In the mid-19th century, doing voodoo seems to have been all the rage in New Orleans. Uppercrust Creoles pursued voodoo in much the same way that the trendy of today latch on to the latest New Age development. It was a hot topic of conversation in the posh parlors of well-heeled Creoles, but Orleanians paid much more than mere lip service to the practice of voodoo. Superstitious Creoles scrubbed their front stoops with brick dust to ward off curses and called regularly upon witch doctors and voodoo queens. For the most part, they sought advice on affairs of the heart and purchased gris-gris (voodoo charms), usually in the form of various love potions, powders, oils and ointments. For 19th century tourists, no trip to the Crescent City was complete without a visit to famed voodoo queen Marie Laveau.

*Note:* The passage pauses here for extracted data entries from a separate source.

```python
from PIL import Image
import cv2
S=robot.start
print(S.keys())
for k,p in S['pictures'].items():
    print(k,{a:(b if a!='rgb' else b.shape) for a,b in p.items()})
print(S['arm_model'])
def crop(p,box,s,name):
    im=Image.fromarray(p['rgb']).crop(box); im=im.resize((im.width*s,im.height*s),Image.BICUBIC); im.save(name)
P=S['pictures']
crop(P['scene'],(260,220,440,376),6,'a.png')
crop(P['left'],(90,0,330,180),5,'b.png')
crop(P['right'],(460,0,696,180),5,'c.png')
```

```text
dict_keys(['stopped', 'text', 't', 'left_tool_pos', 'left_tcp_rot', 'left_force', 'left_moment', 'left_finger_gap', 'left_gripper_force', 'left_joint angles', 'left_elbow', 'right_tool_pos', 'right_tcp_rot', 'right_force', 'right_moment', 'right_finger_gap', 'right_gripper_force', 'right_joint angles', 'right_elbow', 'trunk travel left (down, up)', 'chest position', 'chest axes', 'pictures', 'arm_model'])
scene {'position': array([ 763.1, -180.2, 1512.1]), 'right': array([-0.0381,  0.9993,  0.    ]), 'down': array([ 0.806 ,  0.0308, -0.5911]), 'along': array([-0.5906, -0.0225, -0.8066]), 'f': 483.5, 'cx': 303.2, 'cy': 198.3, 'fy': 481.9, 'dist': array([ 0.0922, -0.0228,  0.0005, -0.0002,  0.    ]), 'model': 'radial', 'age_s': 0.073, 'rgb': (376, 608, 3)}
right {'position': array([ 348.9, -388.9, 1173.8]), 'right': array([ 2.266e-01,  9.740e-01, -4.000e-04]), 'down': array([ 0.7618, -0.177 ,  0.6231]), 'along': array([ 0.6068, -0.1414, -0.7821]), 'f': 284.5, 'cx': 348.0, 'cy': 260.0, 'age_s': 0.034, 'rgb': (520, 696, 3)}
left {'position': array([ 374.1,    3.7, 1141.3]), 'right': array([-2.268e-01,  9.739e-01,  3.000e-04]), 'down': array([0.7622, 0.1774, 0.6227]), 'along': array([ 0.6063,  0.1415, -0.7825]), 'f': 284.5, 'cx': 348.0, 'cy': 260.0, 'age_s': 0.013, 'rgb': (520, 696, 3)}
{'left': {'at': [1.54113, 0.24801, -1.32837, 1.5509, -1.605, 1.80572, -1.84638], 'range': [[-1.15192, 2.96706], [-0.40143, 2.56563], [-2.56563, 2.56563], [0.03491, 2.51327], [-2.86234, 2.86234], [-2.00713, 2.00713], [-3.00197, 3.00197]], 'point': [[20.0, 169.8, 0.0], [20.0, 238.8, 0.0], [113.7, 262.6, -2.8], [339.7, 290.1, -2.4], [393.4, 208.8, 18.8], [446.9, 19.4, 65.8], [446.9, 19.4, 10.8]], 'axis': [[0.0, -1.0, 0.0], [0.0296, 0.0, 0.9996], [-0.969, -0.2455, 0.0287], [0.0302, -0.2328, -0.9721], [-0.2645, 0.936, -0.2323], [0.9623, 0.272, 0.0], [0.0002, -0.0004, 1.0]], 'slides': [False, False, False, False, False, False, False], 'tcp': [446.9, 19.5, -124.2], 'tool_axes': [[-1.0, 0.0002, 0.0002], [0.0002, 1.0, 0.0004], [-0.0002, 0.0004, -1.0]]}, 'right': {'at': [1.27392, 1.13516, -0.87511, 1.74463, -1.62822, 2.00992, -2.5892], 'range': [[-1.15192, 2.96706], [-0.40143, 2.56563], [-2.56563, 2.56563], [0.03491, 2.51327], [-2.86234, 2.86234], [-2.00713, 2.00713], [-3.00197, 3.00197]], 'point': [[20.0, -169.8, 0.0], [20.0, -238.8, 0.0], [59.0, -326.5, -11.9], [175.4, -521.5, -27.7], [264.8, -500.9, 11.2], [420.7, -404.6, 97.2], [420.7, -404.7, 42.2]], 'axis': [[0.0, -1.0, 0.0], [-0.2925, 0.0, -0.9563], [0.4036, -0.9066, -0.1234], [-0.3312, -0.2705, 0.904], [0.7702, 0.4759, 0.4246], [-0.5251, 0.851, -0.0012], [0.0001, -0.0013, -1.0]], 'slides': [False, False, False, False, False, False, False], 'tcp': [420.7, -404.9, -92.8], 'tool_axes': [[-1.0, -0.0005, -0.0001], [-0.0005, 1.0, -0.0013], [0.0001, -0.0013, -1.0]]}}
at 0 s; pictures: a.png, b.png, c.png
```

The strange and exotic voodoo ceremonies drew throngs of thrill-seekers. Reporters frequently turned up to view the rites, and local newspapers of the period were filled with detailed, sometimes shocking accounts of voodoo conclaves and voodoo-related activities. But the ceremonies witnessed by the hordes and the reporters were often elaborate shows staged for outsiders. Voodoo was a mysterious, secretive cult whose more sinister aspects were carefully shielded from curious eyes.

Voodoo originated in the African kingdom of Dahomey (now the Republic of Benin). Vodu was the region of the Dahomeans. The word vodu and its various forms - voodoo, voudou, vaudau, even hoodoo - encompassed all aspects of the religion, including the gods, the cult, the cultists and the rituals. One of the primary gods was Zombi (also called Damballah), which was a snake - usually a giant python. Among other things, the snake-worshippers believed that the first man and woman on earth were blind until the serpent gave them sight. The Bantu word zumbi means fetish, and the voodoo cult involved beliefs in sorcery and black magic.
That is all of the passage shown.